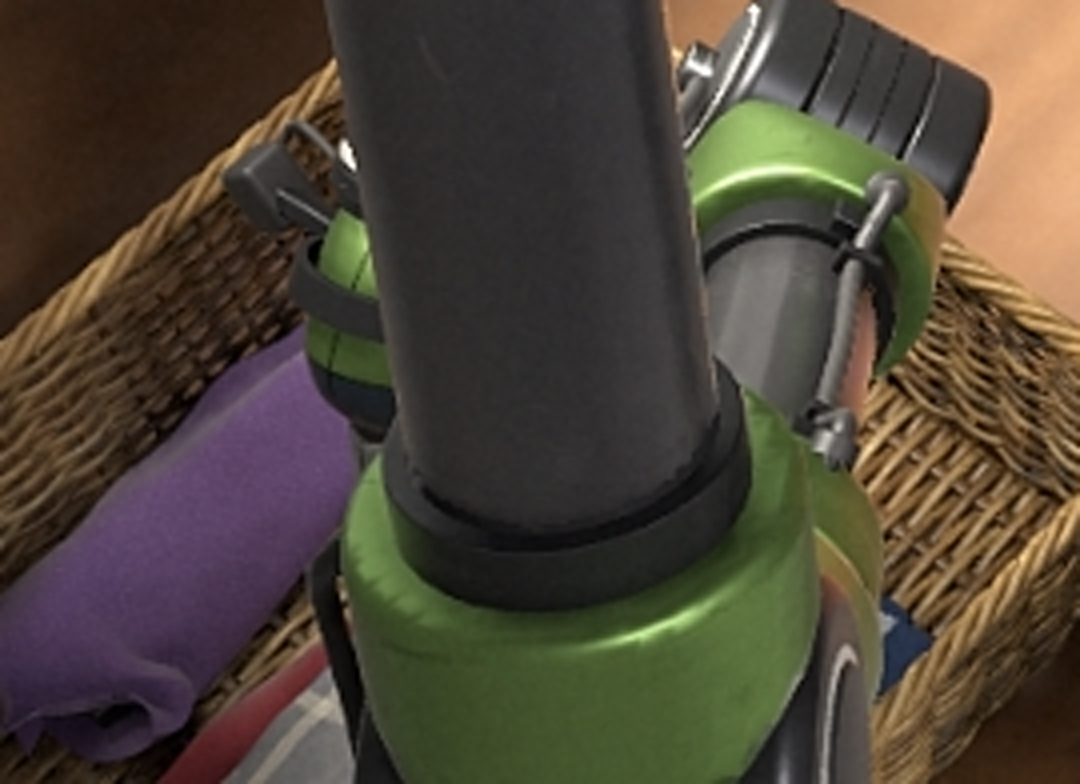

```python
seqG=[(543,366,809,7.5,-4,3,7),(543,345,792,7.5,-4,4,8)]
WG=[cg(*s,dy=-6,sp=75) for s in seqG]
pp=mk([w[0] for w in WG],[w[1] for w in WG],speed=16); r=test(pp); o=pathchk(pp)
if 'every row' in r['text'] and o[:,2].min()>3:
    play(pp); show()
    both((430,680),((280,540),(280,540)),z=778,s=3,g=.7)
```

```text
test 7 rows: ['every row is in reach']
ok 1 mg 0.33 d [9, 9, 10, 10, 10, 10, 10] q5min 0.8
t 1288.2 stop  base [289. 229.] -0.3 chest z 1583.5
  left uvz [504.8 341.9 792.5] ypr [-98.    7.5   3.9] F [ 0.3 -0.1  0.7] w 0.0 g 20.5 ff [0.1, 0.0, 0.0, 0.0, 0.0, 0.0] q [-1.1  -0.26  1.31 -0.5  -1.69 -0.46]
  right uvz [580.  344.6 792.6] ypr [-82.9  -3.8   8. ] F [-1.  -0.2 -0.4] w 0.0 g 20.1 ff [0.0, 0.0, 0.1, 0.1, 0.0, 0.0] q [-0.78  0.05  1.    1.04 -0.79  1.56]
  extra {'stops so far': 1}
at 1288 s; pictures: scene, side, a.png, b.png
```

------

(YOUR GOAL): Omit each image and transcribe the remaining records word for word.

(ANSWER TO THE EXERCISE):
```python
seqG=[(543,366,809,7.5,-4,3,7),(543,345,792,7.5,-4,4,8)]
WG=[cg(*s,dy=-6,sp=75) for s in seqG]
pp=mk([w[0] for w in WG],[w[1] for w in WG],speed=16); r=test(pp); o=pathchk(pp)
if 'every row' in r['text'] and o[:,2].min()>3:
    play(pp); show()
    both((430,680),((280,540),(280,540)),z=778,s=3,g=.7)
```

```text
test 7 rows: ['every row is in reach']
ok 1 mg 0.33 d [9, 9, 10, 10, 10, 10, 10] q5min 0.8
t 1288.2 stop  base [289. 229.] -0.3 chest z 1583.5
  left uvz [504.8 341.9 792.5] ypr [-98.    7.5   3.9] F [ 0.3 -0.1  0.7] w 0.0 g 20.5 ff [0.1, 0.0, 0.0, 0.0, 0.0, 0.0] q [-1.1  -0.26  1.31 -0.5  -1.69 -0.46]
  right uvz [580.  344.6 792.6] ypr [-82.9  -3.8   8. ] F [-1.  -0.2 -0.4] w 0.0 g 20.1 ff [0.0, 0.0, 0.1, 0.1, 0.0, 0.0] q [-0.78  0.05  1.    1.04 -0.79  1.56]
  extra {'stops so far': 1}
at 1288 s; pictures: scene, side, a.png, b.png
```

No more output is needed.